4 in the Afternoon1 ON THE WASTEWATER PLANT REFERENDUM AND CHANGING RULES IN THE FOURTH QUARTER OF A GAME It looks like Regina Water Watch, an organization that opposes building Regina’s new waste-water treatment plant with a controversial public private partnership (P3) model, is going to get enough signatures to force a referendum on the project. But yesterday, the group got an e-mail written by the city clerk to the Province that requested the referendum threshold be raised, based on a higher Regina population figure (read Pat Book’s story for details). The basic idea here is all right but the timing,obviously, is unacceptable. If the rules do get changed, Regina Water Watch should lawyer-up. The City Of Regina can’t move goalposts during the game–especially when it’s obviously convenient for our (small-C) conservative City Council. In any case, the biggest problem here is Conservative government policy on federal funding of projects, which if I understand correctly is basically blackmailing cities to use questionable funding models that probably aren’t in citizens’ interests.

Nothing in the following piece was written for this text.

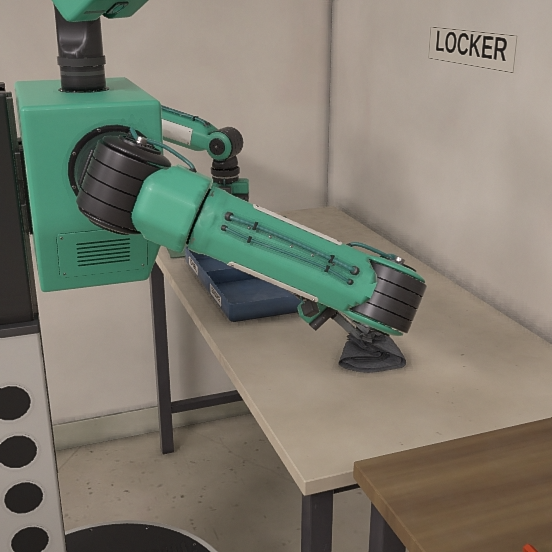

2 IT’S LIES, THEY SAYS Long-time awful country Syria, and their Russian allies, say the United States has fabricated evidence that Syria used chemical weapons. Want to read the story on the BBC as well? Okay! The U.S. has said it’s going to start giving direct military aid to the rebels. Canada sides with the U.S. version of this story, in case you were wondering.

3 WALT NATYNCZYK: SPACE GENERAL The Canadian Space Agency has a new president but I’m uncomfortable with the post going to a retired general. It sends an alarming message. The last head, Steve MacLean, is a retired astronaut and physicist. Do I need to explain to anyone that astronaut-physicists are just plain better than generals? Also, I just whined about this out loud and publisher Terry said, “hey, whatever gets us more weapons in space.” Hopefully he was being sarcastic.

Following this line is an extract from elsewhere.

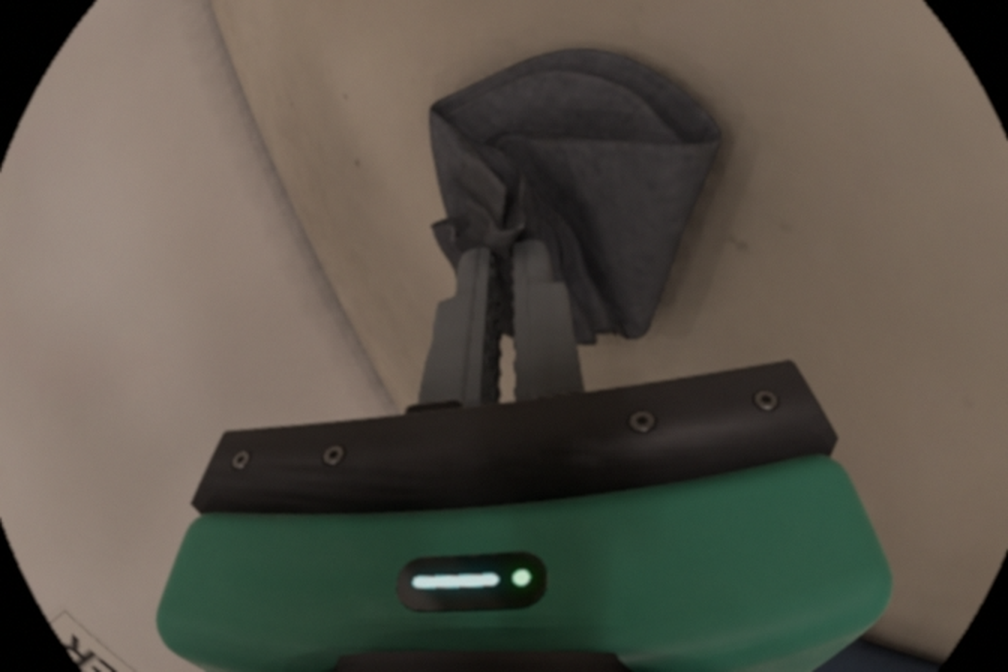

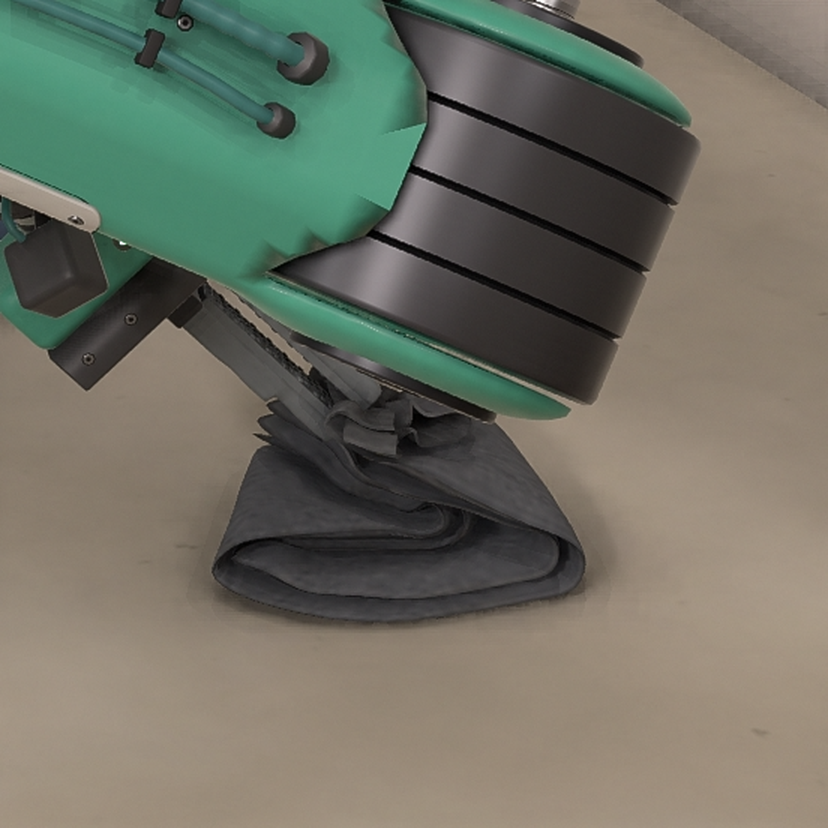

3.5 ATTENTION QUEBEC: STOP ACTING LIKE BIGOTED DICKS I’m really glad that FIFA supports soccer players’ right to wear turbans. Quebec has been absolutely idiotic about this. And here’s a Canadian Press interview that sums up the correct position on this matter.

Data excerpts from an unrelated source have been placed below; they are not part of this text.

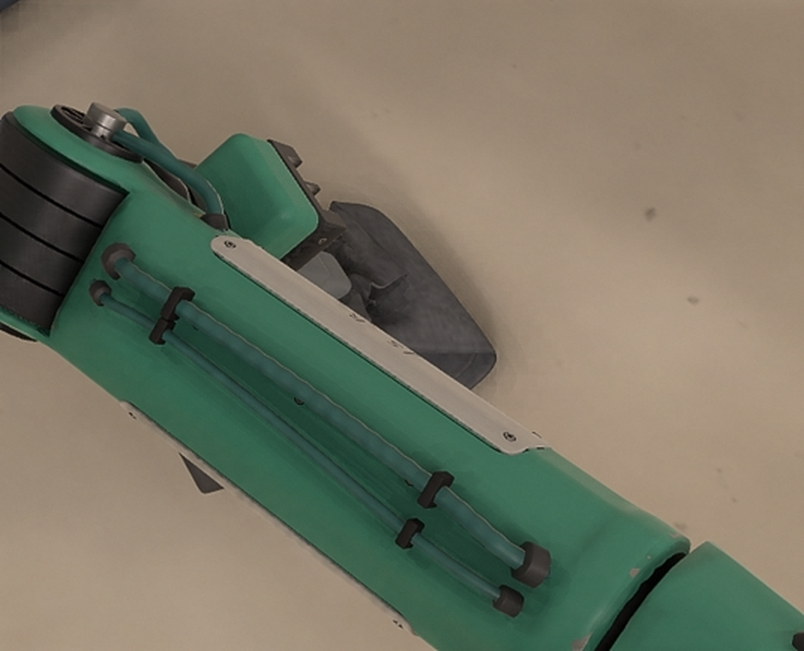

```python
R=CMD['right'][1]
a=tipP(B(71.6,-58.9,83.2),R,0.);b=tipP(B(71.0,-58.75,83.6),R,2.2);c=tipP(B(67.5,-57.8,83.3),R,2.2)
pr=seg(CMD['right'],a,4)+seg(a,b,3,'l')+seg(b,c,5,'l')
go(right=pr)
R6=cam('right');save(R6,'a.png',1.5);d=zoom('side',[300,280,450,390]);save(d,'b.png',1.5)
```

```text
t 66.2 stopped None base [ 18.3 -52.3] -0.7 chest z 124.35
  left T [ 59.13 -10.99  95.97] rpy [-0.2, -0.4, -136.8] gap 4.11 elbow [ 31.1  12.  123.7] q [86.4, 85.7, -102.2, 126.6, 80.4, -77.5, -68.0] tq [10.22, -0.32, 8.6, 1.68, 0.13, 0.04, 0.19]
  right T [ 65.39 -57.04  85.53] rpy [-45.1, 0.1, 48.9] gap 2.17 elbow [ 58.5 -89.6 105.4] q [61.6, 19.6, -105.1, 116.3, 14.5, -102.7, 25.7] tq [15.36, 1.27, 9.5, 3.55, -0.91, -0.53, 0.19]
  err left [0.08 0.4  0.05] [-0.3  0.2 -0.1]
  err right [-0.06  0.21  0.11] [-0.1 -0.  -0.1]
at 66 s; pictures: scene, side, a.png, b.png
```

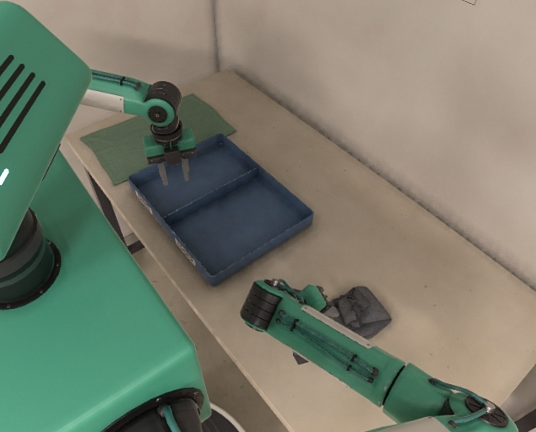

4 PAMELA WALLIN, ROB FORD, ANOTHER WHINING CONSERVATIVE RULE-BREAKER Wallin has her own version of spending missteps; Rob Ford says Toronto city council is “addicted to spending” revenue from an important land transfer tax, which is perhaps an unfortunate choice of words as well as bullshit and Ontario Tory MP Jeff Watson says Elections Canada is pursuing a “vendetta” against him.

Friday afternoon animal video up next, and with that, have a good weekend! I’ve been on reduced vacation hours for the past couple weeks (surprise!) but I’ll be back at this desk at 8:30 Monday morning. See you then!

Author: Stephen Whitworth

Prairie Dog editor Stephen Whitworth will never, ever pass up a chance to make a Breakin' 2: Electric Boogaloo pun.

12 thoughts on “Four In The Afternoon: Water, Syria, Space Generals, Bigots And Right-Wing Politicians Being Ridiculous”

  1. (1) The optics are terrible, but that doesn’t necessarily mean that there’s cause-effect happening, as you imply and as today’s L-P article does also. That said, I wonder why City Hall didn’t get the numbers issue clarified sooner; it’s not as if attempts to force a referendum are rare — recently, anyway. Sidebar: petitioners should never get into the mindset of “we just need X number of names”. They should always push to surpass the limits by as much as they can.

    (2) We should stay the hell out of this mess.

    (3.5) This is yet another example of knee-jerk anti-federalism (as well as the nastier side of “pur laine”) on Quebec’s part. I wonder why they can’t see how nonsense like this augurs badly for what they’d perpetrate as an independent nation.

  2. 3.5 — Geez, doesn’t take much to incite Quebec bashing does it? Here’s a couple of things to consider: A. The Quebec soccer federation wanted to follow FIFA’s lead, not that of the Canadian soccer federation. B. Any Quebec party would assert Quebec’s autonomy relative to a Canadian association re. jurisdiction. C. FIFA is currently undecided about the safety of turbans. D. Quebec does not hold a monopoly on bigotry in Canada — i.e. unpack the expression “Saskatchewan values” and the claim that urban voters might not have these. E. Liberal minded people justify hatred of others by attributing intolerance to the people they want to hate. F. Quebec’s charter of rights and freedoms is almost identical to the Canadian charter with the exception that Quebec’s charter recognizes the collective rights of ethno-cultural minorities, whereas the Canadian charter only recognizes individual rights.

    How about taking the high road next time and provide some counter-point to national unity-destroying anti-Quebec bullshit promulgated by the mainstream press?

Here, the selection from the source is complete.